Но она отвечает: «Да». И уводит глаза в сторону. И тогда ты вспоминаешь, что видел ее два часа назад, пробегая из секретариата в столовую, видел когда-то золототканые, а теперь желтовато-серые волосы, видел чуть удлиненное лицо с прозрачным, словно точившимся из слоновой кости носом, видел пылающие черным огнем глаза, уставленные на тебя. Видел, но не признал, не вспомнил…
Дни нашей жизни бегут, как эта вода с неба. Пробежали разодранные напополам семидесятые, пролились, как из ведра, гремучие восьмидесятые, бегут, убегают в бездну обезумевшие девяностые… И ты, ежась оттого, что по тебе сбегают сразу два десятилетия, на минуту «выпадаешь из момента» и забываешь, что же сейчас такое за окнами: весна, осень?.. Да, наверное, этого знать и не надо. Потому что сейчас со щек и с губ твоих, со щек и с губ стоящей перед тобой и невыносимо постаревшей за двадцать лет женщины, льется другая вода и другое небо, сбегает другая жизнь, которая кажется тебе сейчас единственно возможной, нужной, и кажется без сомнения истинной. А это, нынешнее твое существование, наоборот, представляется чистой воды идиотством, глупостью высшей марки представляется…
Ты хрипло просишь ее – не жизнь, женщину! – подняться наверх в твой узкий, захламленный несколькими поколениями газетных репортеров и заштатных критиков кабинетик, говоришь и рассыпаешь вокруг себя какую-то несуразицу и дребедень, потому что сказать тебе в сущности нечего. Потому как, – что можно сказать мертвецу, что можно сказать призраку, пусть даже и произносящему в голос: «я живой, я жива». Что?
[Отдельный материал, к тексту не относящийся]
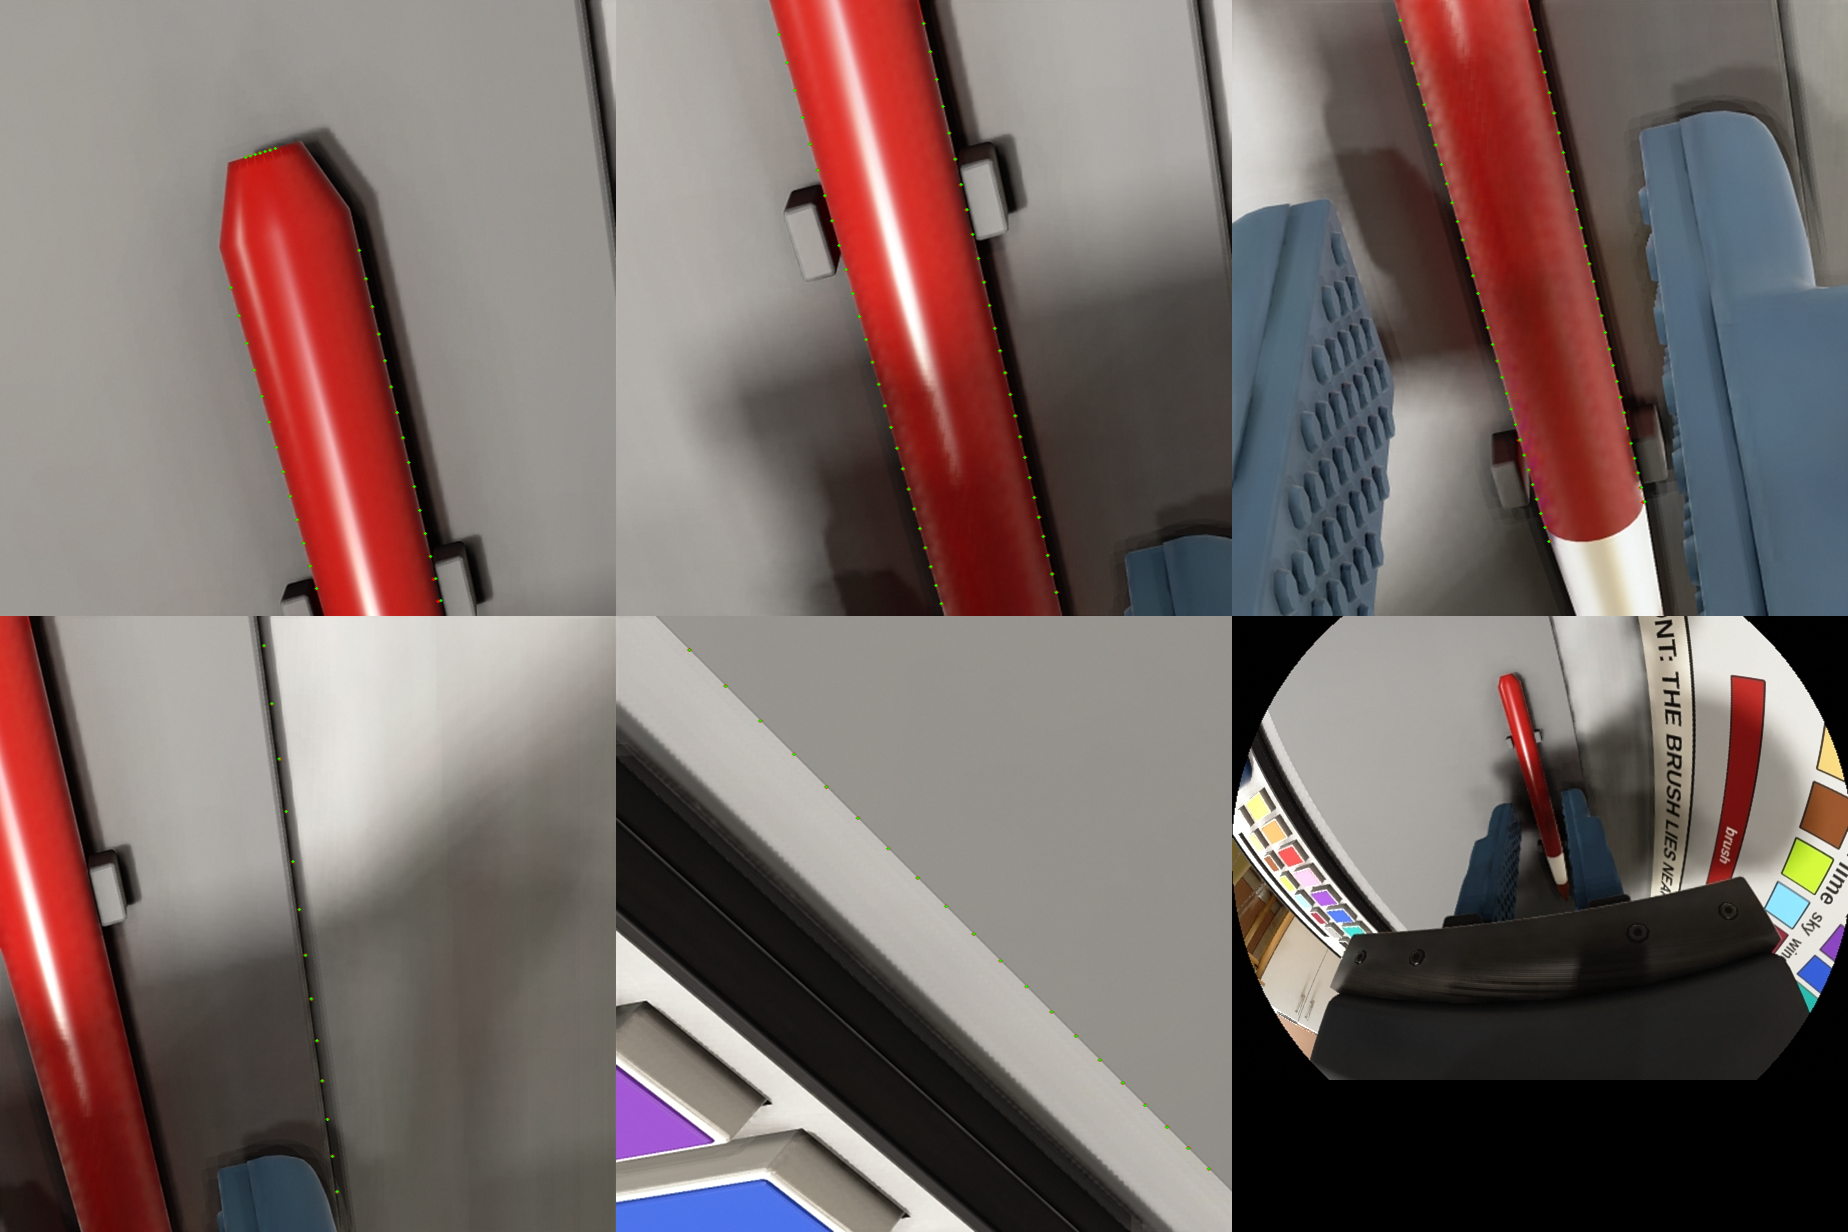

Ты продолжаешь ее упрашивать, и женщина, скользнув взглядом по драным и травленным своим соседкам, робко глядящим на вас из очереди, движущейся к коридорному столу, – твердо и кажется про себя чему-то мимолетно улыбнувшись, отвечает: «нет». Так же как тогда, двадцать два года тому назад, сказал ей «нет» ты сам. И она, совавшая тебе в руки ключ с нелепо вывернутой головкой, вздрогнула, уронила ключ на землю сквера, сама же быстро его подняла и жалко, и нерешительно, страшась снова получить отказ, но и страшась спрятать ключ в сумочку, держала его навесу.
– Я выброшу его, – просипел ты тогда напыщенно и надменно, не давая ей сделать нового движения.
И после этих слов вся та вопящая из кустов, вся трубящая в хрупкие стеклянные трубочки майская (или уже июньская?) зелень проваливается в тартары, и ты снов оказываешься близ нелепо изломанной очереди, под лестницей, у редакционного лифта. И понимаешь: тогда жизнь истинная кончилась для нее, а теперь – для тебя. Всему своя череда, всему! Будь оно – это «все» – трижды проклято!..
– Профэссия? – подозрительно щурится женщина, сидящая за столом, близ лестницы. Она не может дождаться конца этой муки, беженцы ходят сюда уже год, никто им ничем не помогает, разрешают им лишь порыться в куче тряпья на четвертом этаже, да еще они своим присутствием дают право газете заявлять: «мы никого не бросаем в беде». И выставлять это, где требуется, в нужном свете.
– Профэссия? – требует расстегнуться и раздеться, требует вывернуть перед ней душу рыжеволосая, толстомясая фурия.
– Ввгач, – отвечает лохмач в серой измазученной куртке, в рядюшных, из какой-то цирковой портьеры выкроенных штанах, с багрово-синим, то ли испитым, то ли напрочь отдавленным лицом.
– Доктог я…
Толстомясая смеется. Хоть один весельчак попался. Хоть один!
– Ввгач, ввгач, – торопится успеть, торопится поймать что-то ускользающее лохмач, и голова его вдруг резко и безнадежно обрывается вниз, на грудь…
– Врач? Врача никакого не надо! – говорила она мне и отодвигалась в испуге подальше.
Врач был постоянной темой наших тогдашних разговоров.
Она как чумы боялась беременности, все время пила какие-то травы, таблетки, пачками уничтожала аскорбиновую кислоту, жаловалась на скотину-режиссера, не дававшего ей никаких ролей, а вместо этого заставлявшего танцевать во всех массовых сценах, и уверяла, что любит меня больше всего на свете, больше жизни, больше даже – владевшей ею теперь полностью – хореографии.
Я этому не верил. И для сомнений моих основания, увы, были.